De pronto ha dejado de ser niño malo. El mar ha estado unos
días como los niños malos, revoltoso; inquieto.
Ha roto el jarrón de porcelana de Sèvres. Le han regañado pero él, songo, a lo suyo. No les ha importado nada.
El mar la ha liado en
algunas playas cercanas. Se ha llevado lo que es suyo; ha devuelto lo que no
quería. Las playas son un revuelto de
cañas, troncos de árboles, ramas; plásticos, chapas; latones… El naufragio los
dejó sobre la arena.
Le hemos perdido el respeto a muchas cosas; al mar, también.
Se edifica en la lengua de playa. Desde la ventana del dormitorio hay que
escuchar el rumor sordo que va y viene. Es el canto de las olas, opaco,
monótono, constante… Es la afirmación de saber que él, el mar, está ahí.
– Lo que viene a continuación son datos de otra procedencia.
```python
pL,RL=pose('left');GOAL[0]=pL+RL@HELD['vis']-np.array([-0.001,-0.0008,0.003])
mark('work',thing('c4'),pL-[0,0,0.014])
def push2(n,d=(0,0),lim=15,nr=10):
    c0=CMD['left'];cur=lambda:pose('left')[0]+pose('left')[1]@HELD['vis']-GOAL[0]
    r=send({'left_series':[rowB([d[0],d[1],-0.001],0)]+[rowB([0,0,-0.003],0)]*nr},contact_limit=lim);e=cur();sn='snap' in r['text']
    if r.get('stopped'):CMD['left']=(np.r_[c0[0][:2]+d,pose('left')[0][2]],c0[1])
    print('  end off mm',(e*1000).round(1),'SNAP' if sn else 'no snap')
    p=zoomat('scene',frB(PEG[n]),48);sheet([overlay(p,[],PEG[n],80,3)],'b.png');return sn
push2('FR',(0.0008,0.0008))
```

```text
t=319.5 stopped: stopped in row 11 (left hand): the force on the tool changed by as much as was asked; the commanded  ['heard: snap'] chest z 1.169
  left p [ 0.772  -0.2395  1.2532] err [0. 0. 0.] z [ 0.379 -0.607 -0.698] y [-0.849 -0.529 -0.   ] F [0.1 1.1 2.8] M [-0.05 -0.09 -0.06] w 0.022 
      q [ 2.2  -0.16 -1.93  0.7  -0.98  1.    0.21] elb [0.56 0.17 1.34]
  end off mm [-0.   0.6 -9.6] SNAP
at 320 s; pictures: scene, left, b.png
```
La tarde se ha entolado por la parte de tierra; el sol busca
cobijo detrás de las nubes; se dibujan,
difuminadas, montañas lejanas. Ya duermen las playas largas de arena cernida de
granos redondeados, diminutos, modelado
por la erosión; se acerca la noche.
Dentro de un rato las traíñas siembran de luces esa inmensa quietud en
movimiento. El bamboleo de las olas, su mecido…
En algún sitio hay encendida una luz. La encienden a su
Virgen. Ella puede echar una mano en la pesca; en la tempestad que no avisa y
aparece; en la zozobra que trae el pez grande, a modo de crucero, que desplaza
un rebufo que mueve las barcas pequeñas.
El mar se aleja inmenso, tenebroso, oscuro, preocupante para
los que somos de tierra adentro. La noche es su aliada. Hombres anónimos echan
las redes, una, dos, muchas veces. Cuando llegue el alba enfilan al embarcadero. Los pescadores de bajura no
se alejan mucho. Bueno, ni mucho ni poco; lo preciso. Ellos saben qué va a
hacer y cómo se va comportar el tiempo, y en qué momento puede cambiar y,
entonces…
Las gaviotas a estas horas ya han buscado el saliente del
acantilado; lo conocen; mañana, cuando
claree sobrevolarán el arrastre de las redes; otros han pescado para ellas
durante toda la noche. Y, luego, como en el cuadro de Sorolla, alguien dirá que
el pescado es caro.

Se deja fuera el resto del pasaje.